Поначалу остановились гайдамаки и немцы у двора Нечипоренко, пошли трясти хозяйство. Дядько Мороз поглядел, как летит пух из кур, увидел, что подзадержатся, и подался огородами к Яловым. К бабушке:
– Де Петро? Хай ховается за-ради бога… За ним зараз приедут!
Не знал он, что татусь уже прослышал про карательный отряд, схоронился в байраке.
Вернулся дядько, а его возле брички поджидает пан сотник.
– Куда бегал?
– Да тут… по соседству, – дядько Мороз и дух не успел перевести. – Ведро… Коней напоить…
– Запрягай! – приказал Малинка.
И когда дядько Мороз повернулся, он выстрелил ему в затылок.
К Яловым прискакали, все перерыли на чердаке, в погребе.
– Передай своему, – на прощанье прокричал Малинка, гарцуя на красавце жеребце, плеткой по сапогам щелкая, – все равно поймаем и повесим!
– Знала бы, панычу, шо вы таким душегубом вырастете, в колысци б задавила, – тихо сказала бабушка.
Но Малинка услышал ее.
– Тебя, старую суку, то и спасло, что детское г… подмывала, быть бы тебе на перекладине, и хату твою сожгли бы, – проорал он. Оскалил зубы, коня на дыбы и рубанул бабушку нагайкой по голове. Видно, самым концом достал с вплетенным свинцом. Без памяти сколько бабушка лежала. Водой отливали…
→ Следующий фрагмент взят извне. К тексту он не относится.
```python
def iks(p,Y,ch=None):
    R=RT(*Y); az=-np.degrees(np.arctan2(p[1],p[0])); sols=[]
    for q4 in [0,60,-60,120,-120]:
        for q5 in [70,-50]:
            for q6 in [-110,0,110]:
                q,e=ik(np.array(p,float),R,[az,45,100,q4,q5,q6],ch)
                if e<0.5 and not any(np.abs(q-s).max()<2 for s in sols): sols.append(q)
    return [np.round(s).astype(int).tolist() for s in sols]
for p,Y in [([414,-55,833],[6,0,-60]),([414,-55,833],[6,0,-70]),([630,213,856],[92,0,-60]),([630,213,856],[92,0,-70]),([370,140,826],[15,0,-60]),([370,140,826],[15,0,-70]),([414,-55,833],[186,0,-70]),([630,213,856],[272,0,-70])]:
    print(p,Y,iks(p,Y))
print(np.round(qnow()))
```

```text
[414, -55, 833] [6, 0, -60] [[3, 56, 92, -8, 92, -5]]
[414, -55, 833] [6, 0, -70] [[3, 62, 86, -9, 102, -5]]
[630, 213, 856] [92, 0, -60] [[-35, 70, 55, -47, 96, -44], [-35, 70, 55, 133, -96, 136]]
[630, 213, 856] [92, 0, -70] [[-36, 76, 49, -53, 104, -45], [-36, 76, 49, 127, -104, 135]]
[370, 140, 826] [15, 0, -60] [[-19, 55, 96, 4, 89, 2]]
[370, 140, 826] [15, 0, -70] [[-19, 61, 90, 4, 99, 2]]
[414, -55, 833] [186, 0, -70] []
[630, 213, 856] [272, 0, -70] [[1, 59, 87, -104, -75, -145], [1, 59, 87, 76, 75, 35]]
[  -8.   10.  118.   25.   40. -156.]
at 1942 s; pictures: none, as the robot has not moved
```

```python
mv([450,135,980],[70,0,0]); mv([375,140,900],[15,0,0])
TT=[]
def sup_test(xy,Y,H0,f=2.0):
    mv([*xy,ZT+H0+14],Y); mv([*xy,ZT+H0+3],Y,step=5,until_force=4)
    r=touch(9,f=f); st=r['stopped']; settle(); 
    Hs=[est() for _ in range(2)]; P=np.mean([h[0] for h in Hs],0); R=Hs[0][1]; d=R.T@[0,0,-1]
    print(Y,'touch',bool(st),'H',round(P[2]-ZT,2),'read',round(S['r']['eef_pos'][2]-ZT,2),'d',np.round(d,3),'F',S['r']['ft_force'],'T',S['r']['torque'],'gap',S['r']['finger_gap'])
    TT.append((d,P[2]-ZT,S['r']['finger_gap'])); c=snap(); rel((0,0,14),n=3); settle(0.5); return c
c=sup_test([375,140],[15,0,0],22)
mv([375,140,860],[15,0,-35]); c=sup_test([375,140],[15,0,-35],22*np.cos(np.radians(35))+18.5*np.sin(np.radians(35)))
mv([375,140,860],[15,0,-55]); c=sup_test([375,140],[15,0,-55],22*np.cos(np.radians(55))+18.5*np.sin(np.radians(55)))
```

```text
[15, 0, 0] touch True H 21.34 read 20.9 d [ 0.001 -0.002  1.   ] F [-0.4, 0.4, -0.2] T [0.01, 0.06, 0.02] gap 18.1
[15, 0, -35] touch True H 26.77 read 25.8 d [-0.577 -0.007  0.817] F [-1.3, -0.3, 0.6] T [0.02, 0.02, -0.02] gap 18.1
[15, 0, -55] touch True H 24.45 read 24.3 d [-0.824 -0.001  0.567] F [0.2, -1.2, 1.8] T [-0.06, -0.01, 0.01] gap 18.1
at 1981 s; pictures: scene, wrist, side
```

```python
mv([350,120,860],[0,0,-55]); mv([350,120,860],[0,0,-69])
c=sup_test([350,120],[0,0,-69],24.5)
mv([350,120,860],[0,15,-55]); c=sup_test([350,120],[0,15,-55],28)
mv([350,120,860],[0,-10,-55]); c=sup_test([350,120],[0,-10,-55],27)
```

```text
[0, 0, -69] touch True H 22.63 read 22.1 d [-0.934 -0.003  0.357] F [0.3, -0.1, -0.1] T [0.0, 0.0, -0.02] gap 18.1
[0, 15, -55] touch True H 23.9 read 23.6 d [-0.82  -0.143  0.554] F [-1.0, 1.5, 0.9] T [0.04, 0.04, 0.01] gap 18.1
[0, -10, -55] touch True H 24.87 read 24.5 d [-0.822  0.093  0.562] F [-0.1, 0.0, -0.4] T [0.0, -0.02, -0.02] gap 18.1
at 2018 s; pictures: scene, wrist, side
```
Нянчила она в давние годы Малинку. С ее рук пошел.
Вот как переплетаются человеческие жизни!
И все же Алеша никак не мог понять: за что Павло, сын дядька Василя Мороза, теперь натравил на него собаку. Он долго помнил это происшествие. И даже не самую боль, вид крови, следы собачьих клыков, а то мгновение, когда собака бросилась на него, он упал, морда пса перед ним, тянется к горлу, и тогда он ощутил хрупкость горла, беззащитность дыхания – в один миг все могло кончиться для него. Он судорожно закрылся руками и начал ногами отбиваться от пса…
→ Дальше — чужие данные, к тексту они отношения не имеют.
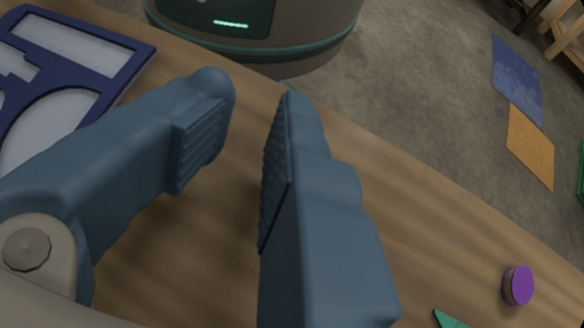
Алеша долго не мог забыть обиды. И понять Павла было трудно. Ну, попугал бы. Но ведь Павел даже не попытался оттянуть от него собаку. Кусай, рви! Зачем? Почему? Откуда такое зло? Зла без причины не бывает. Неужели только за то, что прошел он через их двор?!
ОБИДЫ
Говорят, что слоны помнят обиды всю жизнь. И тот, кто работает со слоном во время обучения, все время настороже, чтобы не оплошать как-нибудь, ненароком не обидеть.
Да что слон, он, можно оказать, царской породы. Собачка какая-нибудь, и у нее своя память, своя гордость.
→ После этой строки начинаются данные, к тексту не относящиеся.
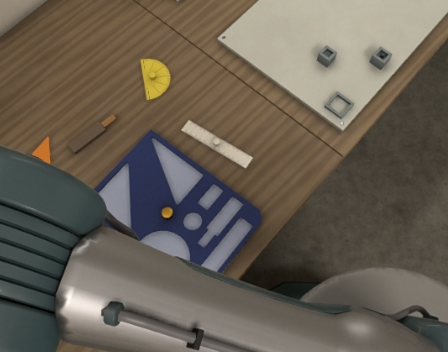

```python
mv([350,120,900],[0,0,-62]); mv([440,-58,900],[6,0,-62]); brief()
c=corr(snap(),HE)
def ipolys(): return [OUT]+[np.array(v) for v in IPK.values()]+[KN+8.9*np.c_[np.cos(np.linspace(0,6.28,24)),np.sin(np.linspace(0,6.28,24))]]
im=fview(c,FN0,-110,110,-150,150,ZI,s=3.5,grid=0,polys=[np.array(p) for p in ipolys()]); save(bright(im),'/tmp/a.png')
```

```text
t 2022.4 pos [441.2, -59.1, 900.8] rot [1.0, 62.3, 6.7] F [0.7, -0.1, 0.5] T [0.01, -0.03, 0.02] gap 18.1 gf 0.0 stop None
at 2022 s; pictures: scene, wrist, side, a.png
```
Пятилетний пес, обычно добрый, приятельски расположенный к людям, сдержанный, умница, неожиданно бросился на гостя. Рвался с поводка, лютовал так, даже пена выступила на морде. Начали вспоминать, оказалось, когда-то этот редкий гость пнул надоедливого щенка ботинком, да так, что тот отлетел в угол, ударился головой, завизжал… И, выходит, запомнил обиду. Другого объяснения не было.
Христова церковь призывала прощать всем, врагам своим прощать. Но можно ли прощать по тем законам добра и справедливости, к которым пришли люди на каменистом пути своем, можно ли прощать по этим законам добра насильникам, клеветникам, оскорбительному цинизму силы и безответственности?
Сколько раз бабушка пыталась повернуть Алешу на тихую дорогу христианских добродетелей: веди себя, как повелел господь, и будешь словно в саду под цветущей липой – запах от нее такой… Пчелки гудят. Тишина и благодать.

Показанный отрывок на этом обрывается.